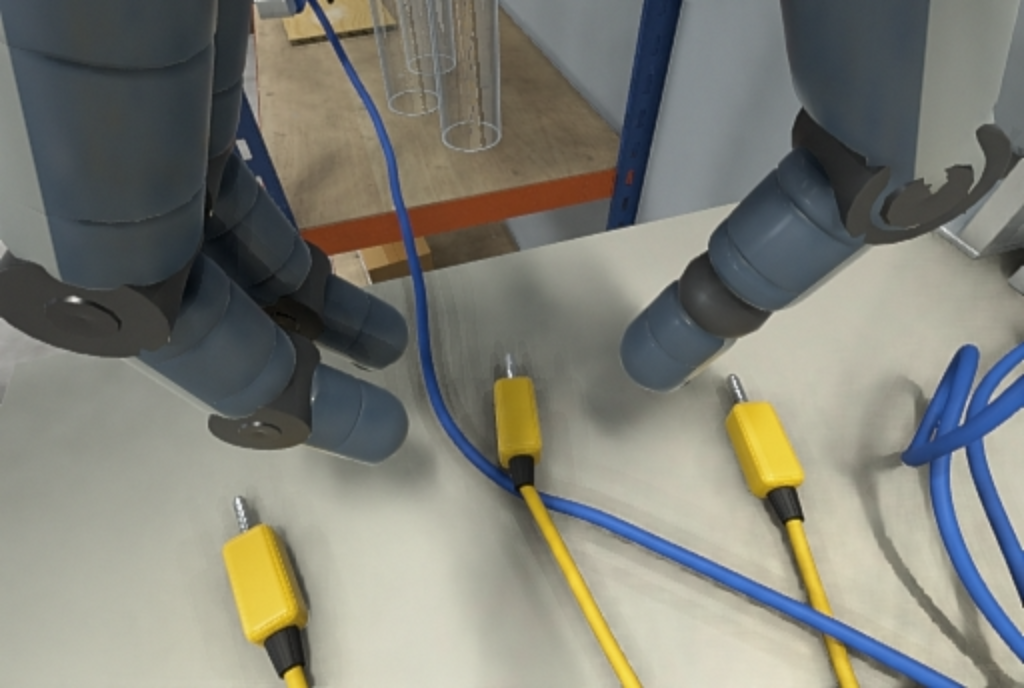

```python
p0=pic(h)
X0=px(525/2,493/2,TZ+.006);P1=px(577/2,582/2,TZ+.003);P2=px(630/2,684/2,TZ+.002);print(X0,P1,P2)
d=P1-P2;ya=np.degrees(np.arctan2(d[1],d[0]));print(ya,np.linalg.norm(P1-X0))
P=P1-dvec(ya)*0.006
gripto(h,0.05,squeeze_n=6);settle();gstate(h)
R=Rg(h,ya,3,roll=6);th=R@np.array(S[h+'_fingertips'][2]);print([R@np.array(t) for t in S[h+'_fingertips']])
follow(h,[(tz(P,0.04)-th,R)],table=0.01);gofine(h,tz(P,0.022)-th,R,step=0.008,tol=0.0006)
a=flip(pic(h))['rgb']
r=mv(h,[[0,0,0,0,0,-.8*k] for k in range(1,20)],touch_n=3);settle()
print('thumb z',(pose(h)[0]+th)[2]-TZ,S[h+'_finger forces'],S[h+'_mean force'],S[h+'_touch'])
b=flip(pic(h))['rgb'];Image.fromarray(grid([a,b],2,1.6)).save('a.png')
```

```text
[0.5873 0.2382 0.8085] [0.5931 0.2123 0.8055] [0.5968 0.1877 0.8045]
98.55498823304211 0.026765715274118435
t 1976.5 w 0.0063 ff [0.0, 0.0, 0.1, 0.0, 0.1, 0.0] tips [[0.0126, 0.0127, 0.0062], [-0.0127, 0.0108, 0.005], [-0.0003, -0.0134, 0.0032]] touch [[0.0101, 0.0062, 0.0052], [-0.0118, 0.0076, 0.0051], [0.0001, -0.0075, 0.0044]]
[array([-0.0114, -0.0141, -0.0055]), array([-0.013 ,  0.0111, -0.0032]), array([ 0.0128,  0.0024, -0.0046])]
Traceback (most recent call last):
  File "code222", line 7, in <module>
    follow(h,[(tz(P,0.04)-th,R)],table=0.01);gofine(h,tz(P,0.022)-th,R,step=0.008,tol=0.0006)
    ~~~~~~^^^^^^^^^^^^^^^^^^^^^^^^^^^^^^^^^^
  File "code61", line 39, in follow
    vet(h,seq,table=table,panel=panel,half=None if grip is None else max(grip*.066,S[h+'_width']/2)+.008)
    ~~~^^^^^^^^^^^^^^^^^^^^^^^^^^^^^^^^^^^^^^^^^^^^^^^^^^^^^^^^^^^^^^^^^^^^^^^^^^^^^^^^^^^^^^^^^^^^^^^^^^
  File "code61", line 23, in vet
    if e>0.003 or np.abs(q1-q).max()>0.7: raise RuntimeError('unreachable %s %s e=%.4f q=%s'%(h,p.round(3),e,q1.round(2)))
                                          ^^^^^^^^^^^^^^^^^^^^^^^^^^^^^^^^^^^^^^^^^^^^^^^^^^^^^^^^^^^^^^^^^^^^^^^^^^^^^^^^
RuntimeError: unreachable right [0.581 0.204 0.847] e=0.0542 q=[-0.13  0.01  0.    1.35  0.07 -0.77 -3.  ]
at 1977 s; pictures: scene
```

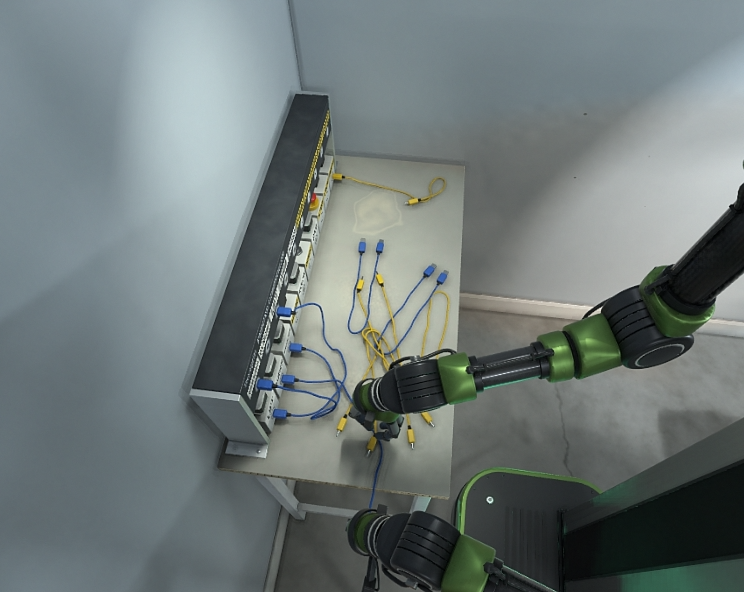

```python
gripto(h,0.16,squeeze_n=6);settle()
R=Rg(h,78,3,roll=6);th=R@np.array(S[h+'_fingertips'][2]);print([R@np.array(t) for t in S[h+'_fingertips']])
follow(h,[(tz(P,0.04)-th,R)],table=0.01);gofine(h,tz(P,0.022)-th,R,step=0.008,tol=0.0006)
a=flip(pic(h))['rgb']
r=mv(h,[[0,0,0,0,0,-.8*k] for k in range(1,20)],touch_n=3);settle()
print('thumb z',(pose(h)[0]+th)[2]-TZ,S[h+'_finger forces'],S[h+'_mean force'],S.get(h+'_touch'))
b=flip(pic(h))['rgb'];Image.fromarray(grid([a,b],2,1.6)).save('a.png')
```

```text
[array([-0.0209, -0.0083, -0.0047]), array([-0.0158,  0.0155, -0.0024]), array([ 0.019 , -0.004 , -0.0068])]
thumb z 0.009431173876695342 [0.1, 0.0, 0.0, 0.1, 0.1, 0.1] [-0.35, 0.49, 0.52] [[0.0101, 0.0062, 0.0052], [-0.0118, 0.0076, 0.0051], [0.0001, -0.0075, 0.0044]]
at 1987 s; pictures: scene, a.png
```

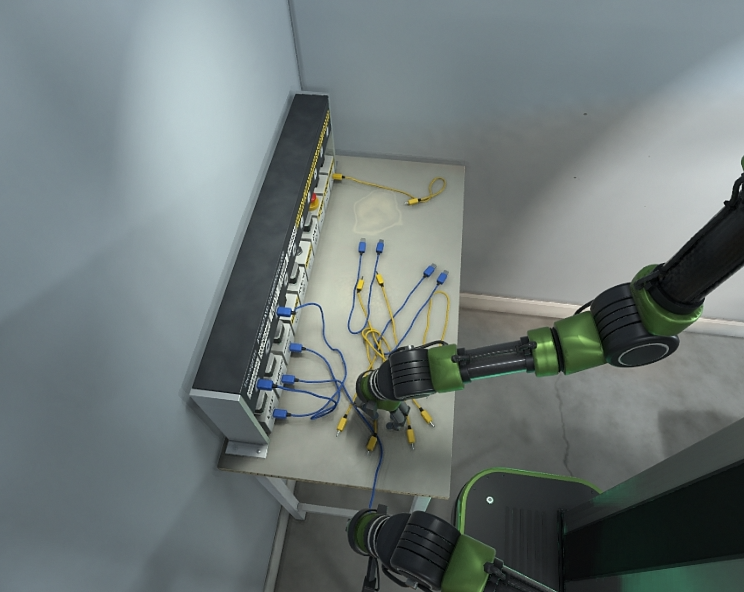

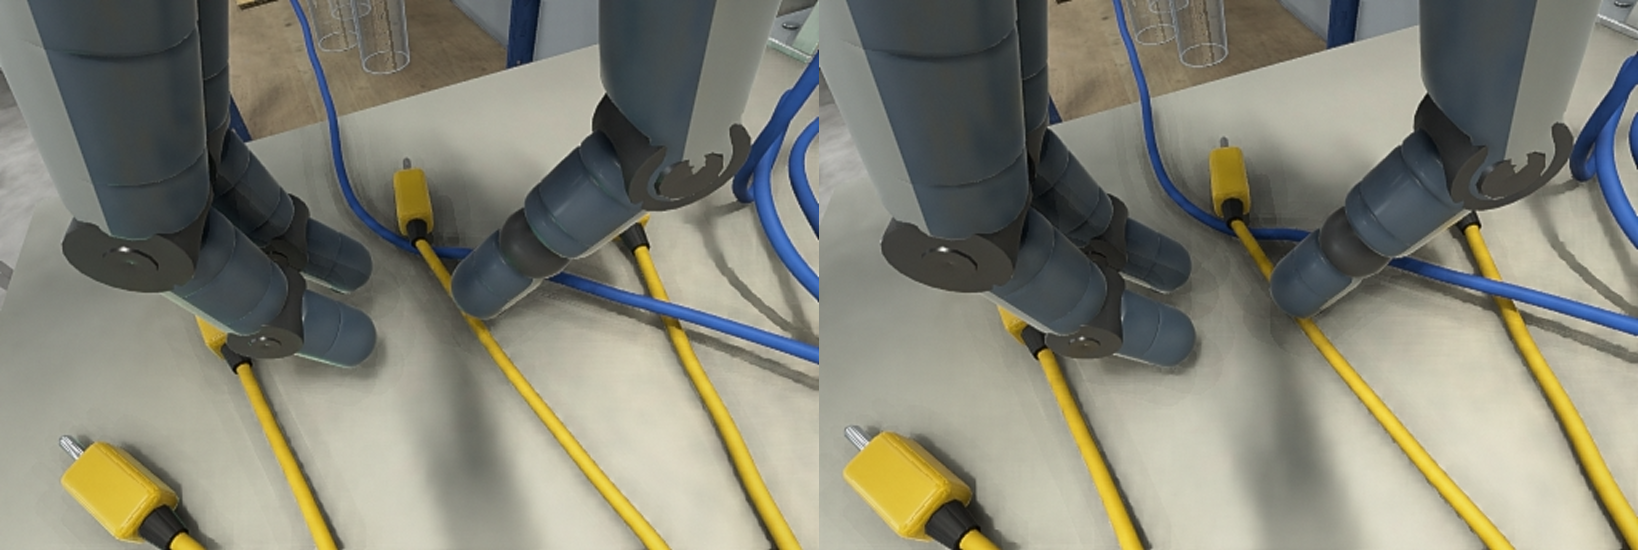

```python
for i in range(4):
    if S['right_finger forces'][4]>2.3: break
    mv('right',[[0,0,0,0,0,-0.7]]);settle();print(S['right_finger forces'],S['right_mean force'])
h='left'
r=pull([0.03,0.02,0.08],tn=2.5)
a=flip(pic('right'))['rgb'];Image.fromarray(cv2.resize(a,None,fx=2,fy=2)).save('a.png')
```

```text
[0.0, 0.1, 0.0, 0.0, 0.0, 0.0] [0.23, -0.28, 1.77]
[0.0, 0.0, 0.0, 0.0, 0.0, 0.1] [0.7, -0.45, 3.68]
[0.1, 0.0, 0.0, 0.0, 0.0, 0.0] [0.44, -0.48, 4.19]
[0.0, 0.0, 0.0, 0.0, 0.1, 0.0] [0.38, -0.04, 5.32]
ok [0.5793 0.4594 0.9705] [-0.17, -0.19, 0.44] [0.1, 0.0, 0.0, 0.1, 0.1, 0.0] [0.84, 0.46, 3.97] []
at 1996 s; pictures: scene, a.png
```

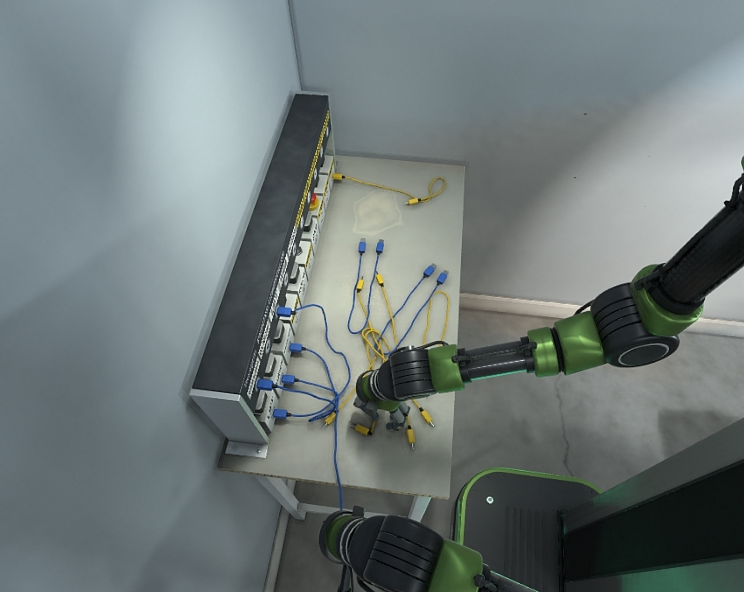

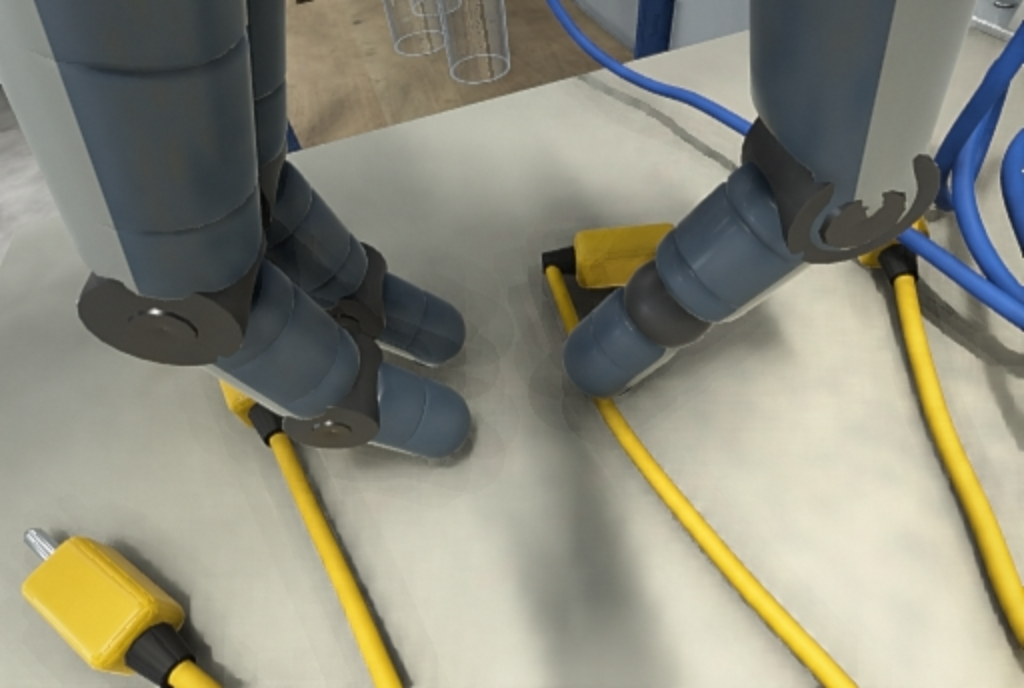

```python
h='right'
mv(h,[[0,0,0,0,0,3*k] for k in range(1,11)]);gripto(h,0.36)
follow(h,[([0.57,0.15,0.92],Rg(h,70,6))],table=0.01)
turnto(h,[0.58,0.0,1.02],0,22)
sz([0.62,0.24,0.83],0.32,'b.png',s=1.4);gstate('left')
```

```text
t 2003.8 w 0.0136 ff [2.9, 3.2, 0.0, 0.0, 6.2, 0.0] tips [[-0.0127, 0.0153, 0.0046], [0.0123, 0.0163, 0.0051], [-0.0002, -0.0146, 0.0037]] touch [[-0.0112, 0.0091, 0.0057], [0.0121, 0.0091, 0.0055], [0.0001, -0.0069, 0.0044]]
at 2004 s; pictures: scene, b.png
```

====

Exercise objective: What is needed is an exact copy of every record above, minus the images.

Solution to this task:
```python
p0=pic(h)
X0=px(525/2,493/2,TZ+.006);P1=px(577/2,582/2,TZ+.003);P2=px(630/2,684/2,TZ+.002);print(X0,P1,P2)
d=P1-P2;ya=np.degrees(np.arctan2(d[1],d[0]));print(ya,np.linalg.norm(P1-X0))
P=P1-dvec(ya)*0.006
gripto(h,0.05,squeeze_n=6);settle();gstate(h)
R=Rg(h,ya,3,roll=6);th=R@np.array(S[h+'_fingertips'][2]);print([R@np.array(t) for t in S[h+'_fingertips']])
follow(h,[(tz(P,0.04)-th,R)],table=0.01);gofine(h,tz(P,0.022)-th,R,step=0.008,tol=0.0006)
a=flip(pic(h))['rgb']
r=mv(h,[[0,0,0,0,0,-.8*k] for k in range(1,20)],touch_n=3);settle()
print('thumb z',(pose(h)[0]+th)[2]-TZ,S[h+'_finger forces'],S[h+'_mean force'],S[h+'_touch'])
b=flip(pic(h))['rgb'];Image.fromarray(grid([a,b],2,1.6)).save('a.png')
```

```text
[0.5873 0.2382 0.8085] [0.5931 0.2123 0.8055] [0.5968 0.1877 0.8045]
98.55498823304211 0.026765715274118435
t 1976.5 w 0.0063 ff [0.0, 0.0, 0.1, 0.0, 0.1, 0.0] tips [[0.0126, 0.0127, 0.0062], [-0.0127, 0.0108, 0.005], [-0.0003, -0.0134, 0.0032]] touch [[0.0101, 0.0062, 0.0052], [-0.0118, 0.0076, 0.0051], [0.0001, -0.0075, 0.0044]]
[array([-0.0114, -0.0141, -0.0055]), array([-0.013 ,  0.0111, -0.0032]), array([ 0.0128,  0.0024, -0.0046])]
Traceback (most recent call last):
  File "code222", line 7, in <module>
    follow(h,[(tz(P,0.04)-th,R)],table=0.01);gofine(h,tz(P,0.022)-th,R,step=0.008,tol=0.0006)
    ~~~~~~^^^^^^^^^^^^^^^^^^^^^^^^^^^^^^^^^^
  File "code61", line 39, in follow
    vet(h,seq,table=table,panel=panel,half=None if grip is None else max(grip*.066,S[h+'_width']/2)+.008)
    ~~~^^^^^^^^^^^^^^^^^^^^^^^^^^^^^^^^^^^^^^^^^^^^^^^^^^^^^^^^^^^^^^^^^^^^^^^^^^^^^^^^^^^^^^^^^^^^^^^^^^
  File "code61", line 23, in vet
    if e>0.003 or np.abs(q1-q).max()>0.7: raise RuntimeError('unreachable %s %s e=%.4f q=%s'%(h,p.round(3),e,q1.round(2)))
                                          ^^^^^^^^^^^^^^^^^^^^^^^^^^^^^^^^^^^^^^^^^^^^^^^^^^^^^^^^^^^^^^^^^^^^^^^^^^^^^^^^
RuntimeError: unreachable right [0.581 0.204 0.847] e=0.0542 q=[-0.13  0.01  0.    1.35  0.07 -0.77 -3.  ]
at 1977 s; pictures: scene
```


```python
gripto(h,0.16,squeeze_n=6);settle()
R=Rg(h,78,3,roll=6);th=R@np.array(S[h+'_fingertips'][2]);print([R@np.array(t) for t in S[h+'_fingertips']])
follow(h,[(tz(P,0.04)-th,R)],table=0.01);gofine(h,tz(P,0.022)-th,R,step=0.008,tol=0.0006)
a=flip(pic(h))['rgb']
r=mv(h,[[0,0,0,0,0,-.8*k] for k in range(1,20)],touch_n=3);settle()
print('thumb z',(pose(h)[0]+th)[2]-TZ,S[h+'_finger forces'],S[h+'_mean force'],S.get(h+'_touch'))
b=flip(pic(h))['rgb'];Image.fromarray(grid([a,b],2,1.6)).save('a.png')
```

```text
[array([-0.0209, -0.0083, -0.0047]), array([-0.0158,  0.0155, -0.0024]), array([ 0.019 , -0.004 , -0.0068])]
thumb z 0.009431173876695342 [0.1, 0.0, 0.0, 0.1, 0.1, 0.1] [-0.35, 0.49, 0.52] [[0.0101, 0.0062, 0.0052], [-0.0118, 0.0076, 0.0051], [0.0001, -0.0075, 0.0044]]
at 1987 s; pictures: scene, a.png
```



```python
for i in range(4):
    if S['right_finger forces'][4]>2.3: break
    mv('right',[[0,0,0,0,0,-0.7]]);settle();print(S['right_finger forces'],S['right_mean force'])
h='left'
r=pull([0.03,0.02,0.08],tn=2.5)
a=flip(pic('right'))['rgb'];Image.fromarray(cv2.resize(a,None,fx=2,fy=2)).save('a.png')
```

```text
[0.0, 0.1, 0.0, 0.0, 0.0, 0.0] [0.23, -0.28, 1.77]
[0.0, 0.0, 0.0, 0.0, 0.0, 0.1] [0.7, -0.45, 3.68]
[0.1, 0.0, 0.0, 0.0, 0.0, 0.0] [0.44, -0.48, 4.19]
[0.0, 0.0, 0.0, 0.0, 0.1, 0.0] [0.38, -0.04, 5.32]
ok [0.5793 0.4594 0.9705] [-0.17, -0.19, 0.44] [0.1, 0.0, 0.0, 0.1, 0.1, 0.0] [0.84, 0.46, 3.97] []
at 1996 s; pictures: scene, a.png
```



```python
h='right'
mv(h,[[0,0,0,0,0,3*k] for k in range(1,11)]);gripto(h,0.36)
follow(h,[([0.57,0.15,0.92],Rg(h,70,6))],table=0.01)
turnto(h,[0.58,0.0,1.02],0,22)
sz([0.62,0.24,0.83],0.32,'b.png',s=1.4);gstate('left')
```

```text
t 2003.8 w 0.0136 ff [2.9, 3.2, 0.0, 0.0, 6.2, 0.0] tips [[-0.0127, 0.0153, 0.0046], [0.0123, 0.0163, 0.0051], [-0.0002, -0.0146, 0.0037]] touch [[-0.0112, 0.0091, 0.0057], [0.0121, 0.0091, 0.0055], [0.0001, -0.0069, 0.0044]]
at 2004 s; pictures: scene, b.png
```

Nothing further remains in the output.